The transfer was approved by Wender and Har Sinai-Oheb Shalom’s executive committee, Bell said. Dansicker and Weiner made the decision on which of the synagogue’s Torahs to give to Bolton Street. Bell stressed that the one chosen was not a Holocaust Torah, and that staff checked the existing records to ensure that it could not be traced to a donation by a member.

The handover was delayed by the pandemic, Bell said, but as hybrid or in-person services began returning, he reached out again to Richman and Bolton Street’s Rabbi Andy Gordon about finally getting it done. Bell had hoped to get the transfer done before his term of office finishes before the end of the month, as did Richman and Wender whose terms are also ending, Bell said.

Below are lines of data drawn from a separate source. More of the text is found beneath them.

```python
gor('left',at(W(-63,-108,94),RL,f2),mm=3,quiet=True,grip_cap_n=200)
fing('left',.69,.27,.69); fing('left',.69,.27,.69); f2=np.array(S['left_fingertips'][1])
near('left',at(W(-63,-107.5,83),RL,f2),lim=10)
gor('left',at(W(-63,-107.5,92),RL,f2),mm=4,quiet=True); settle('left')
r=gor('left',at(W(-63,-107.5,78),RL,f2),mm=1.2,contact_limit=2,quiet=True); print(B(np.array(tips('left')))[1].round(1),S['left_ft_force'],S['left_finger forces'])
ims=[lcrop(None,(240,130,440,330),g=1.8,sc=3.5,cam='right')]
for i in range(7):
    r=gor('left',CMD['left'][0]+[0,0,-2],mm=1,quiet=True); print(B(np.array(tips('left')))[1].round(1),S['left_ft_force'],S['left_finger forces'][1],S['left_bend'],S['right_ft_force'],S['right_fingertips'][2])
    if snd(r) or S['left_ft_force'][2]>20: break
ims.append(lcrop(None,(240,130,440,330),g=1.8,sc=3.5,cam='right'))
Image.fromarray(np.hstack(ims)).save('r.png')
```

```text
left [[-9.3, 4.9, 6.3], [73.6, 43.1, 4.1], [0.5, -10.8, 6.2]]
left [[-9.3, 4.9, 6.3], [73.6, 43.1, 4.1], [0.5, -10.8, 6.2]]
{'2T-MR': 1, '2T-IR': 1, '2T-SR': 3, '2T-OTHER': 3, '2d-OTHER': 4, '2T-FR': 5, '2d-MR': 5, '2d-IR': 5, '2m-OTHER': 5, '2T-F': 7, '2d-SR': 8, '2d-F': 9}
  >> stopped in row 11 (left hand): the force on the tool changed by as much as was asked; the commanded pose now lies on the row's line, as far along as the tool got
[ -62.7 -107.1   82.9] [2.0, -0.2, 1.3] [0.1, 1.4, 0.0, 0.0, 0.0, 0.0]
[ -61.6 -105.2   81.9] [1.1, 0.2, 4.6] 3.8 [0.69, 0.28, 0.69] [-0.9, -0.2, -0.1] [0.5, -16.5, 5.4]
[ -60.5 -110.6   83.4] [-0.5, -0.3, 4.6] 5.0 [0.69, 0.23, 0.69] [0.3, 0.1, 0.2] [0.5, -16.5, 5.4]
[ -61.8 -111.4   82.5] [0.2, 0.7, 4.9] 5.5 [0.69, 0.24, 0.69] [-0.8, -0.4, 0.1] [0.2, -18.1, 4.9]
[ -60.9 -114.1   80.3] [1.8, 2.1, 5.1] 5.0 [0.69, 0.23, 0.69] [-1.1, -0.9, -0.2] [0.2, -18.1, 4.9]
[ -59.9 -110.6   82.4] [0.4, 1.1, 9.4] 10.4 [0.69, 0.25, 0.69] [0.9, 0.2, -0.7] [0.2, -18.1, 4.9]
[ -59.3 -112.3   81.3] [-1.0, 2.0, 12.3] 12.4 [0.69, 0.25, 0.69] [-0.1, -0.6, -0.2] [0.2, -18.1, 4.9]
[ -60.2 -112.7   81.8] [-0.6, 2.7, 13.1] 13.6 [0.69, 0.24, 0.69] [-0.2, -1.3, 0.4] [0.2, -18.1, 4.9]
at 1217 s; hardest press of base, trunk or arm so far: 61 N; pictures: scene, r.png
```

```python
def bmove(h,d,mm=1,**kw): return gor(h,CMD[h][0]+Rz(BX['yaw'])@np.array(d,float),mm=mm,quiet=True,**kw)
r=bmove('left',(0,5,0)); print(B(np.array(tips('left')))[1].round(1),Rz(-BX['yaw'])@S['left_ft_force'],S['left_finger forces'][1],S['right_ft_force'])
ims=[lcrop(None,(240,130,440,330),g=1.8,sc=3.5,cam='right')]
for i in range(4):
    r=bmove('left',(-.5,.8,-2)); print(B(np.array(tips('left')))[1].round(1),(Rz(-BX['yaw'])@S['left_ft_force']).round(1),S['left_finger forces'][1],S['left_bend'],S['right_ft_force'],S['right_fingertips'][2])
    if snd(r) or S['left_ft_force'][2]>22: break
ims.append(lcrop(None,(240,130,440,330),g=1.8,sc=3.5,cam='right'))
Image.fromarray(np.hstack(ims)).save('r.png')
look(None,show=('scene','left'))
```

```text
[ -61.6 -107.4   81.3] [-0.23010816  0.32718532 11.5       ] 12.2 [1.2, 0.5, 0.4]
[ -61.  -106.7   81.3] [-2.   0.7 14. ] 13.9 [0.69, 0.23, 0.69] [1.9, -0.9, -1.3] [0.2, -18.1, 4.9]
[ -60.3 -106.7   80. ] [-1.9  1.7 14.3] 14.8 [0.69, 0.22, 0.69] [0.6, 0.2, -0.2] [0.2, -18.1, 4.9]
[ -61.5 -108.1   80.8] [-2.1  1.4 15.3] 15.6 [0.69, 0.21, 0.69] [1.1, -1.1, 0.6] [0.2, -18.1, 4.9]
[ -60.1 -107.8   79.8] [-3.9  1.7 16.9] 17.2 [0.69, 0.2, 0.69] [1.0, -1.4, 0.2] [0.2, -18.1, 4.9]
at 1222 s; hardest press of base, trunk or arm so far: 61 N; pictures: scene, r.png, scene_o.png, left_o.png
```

With the handover now complete, Har Sinai-Oheb Shalom still has over a dozen Torah scrolls in its possession, Bell said.

“I’m thrilled and delighted,” Bell said regarding the handover, “even more so because it is one of our sister congregations.”

Har Sinai-Oheb Shalom’s generosity will go down in Bolton Street’s history books, Richman said in an email, as they now have the security of knowing their ark contains a second scroll for learning and worship.

“I can promise you that it will be used to address our guiding value of L’dor V’dor: the passing of Jewish values, wisdom and traditions from generation to generation,” Richman said.